Shahnaz admitted that although that decision to stay in the background was “a positive one,” it was “a hard thing to do.” But it made sense to her when she realized that it was not about her being the entrepreneur. “It is about changing a system. And it’s about bringing millions of people, and women, into a system which they’re barred from. If that means I have to stay back and get them in front, I will do it.”
Today, IIX has “many stakeholders and well-wishers,” and in addition to its Women’s Livelihood Bonds, it has the largest equity crowdfunding platform in the world for impact investing, she said.
Challenges Ahead — and Hope
Going forward, in order to create more pathways to connect the back streets of underserved communities with the Wall Streets of the world, Shahnaz saw a need “to bring everyone together, from bankers to lawyers to philanthropists to investors, governments and businesses.”

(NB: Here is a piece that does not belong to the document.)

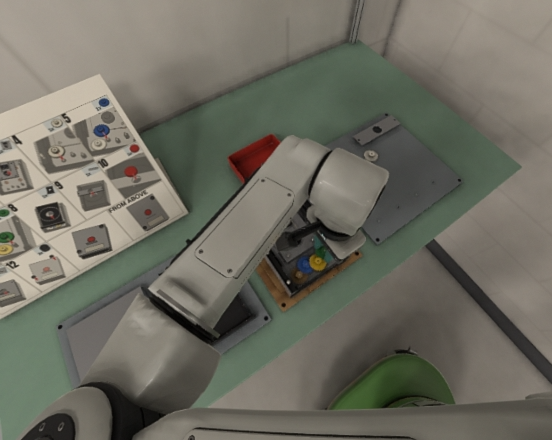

Choi pointed out that several years ago, Morgan Stanley had founded its Multicultural Innovation Lab, “specifically to focus on the fact that we felt that there are entrepreneurs of color or women entrepreneurs who aren’t getting the same access to capital.” Its Innovation Lab enables entrepreneurs of color and women entrepreneurs to spend some time in residence with Morgan Stanley every year, where they get advice from Morgan Stanley experts and others in its network – and also make investments in them, she said.
Choi is optimistic about the future for sustainable investing in part because of “the inputs and excitement of the next generation.” She noted that over the past six years, Morgan Stanley has had a partnership with Kellogg School of Management for a Sustainable Investing Challenge, where graduate students around the world are invited to submit their best ideas “for a financial product to be scalable, to ultimately grow up to be a real capital markets instrument that aims to be profitable.”
Choi captured the spirit of the students who participate in the Sustainable Investing Challenge by recalling conversations with them. “When we say ‘Wow, this is so exciting. Why were you interested in doing something that combined finance and impact in this way?’ So often, they look at us almost befuddled and say, ‘Well, why would you not?’”
The next generation wants to integrate sustainability into its investment decisions, she said. “They expect to have sustainability options in their retirement plans that their employers offer them. They are three times more likely to choose their employer based on sustainability. They’re twice as likely to choose products based on sustainability. And they’re also twice as likely to boycott product, companies or investment strategies that don’t think about sustainability.”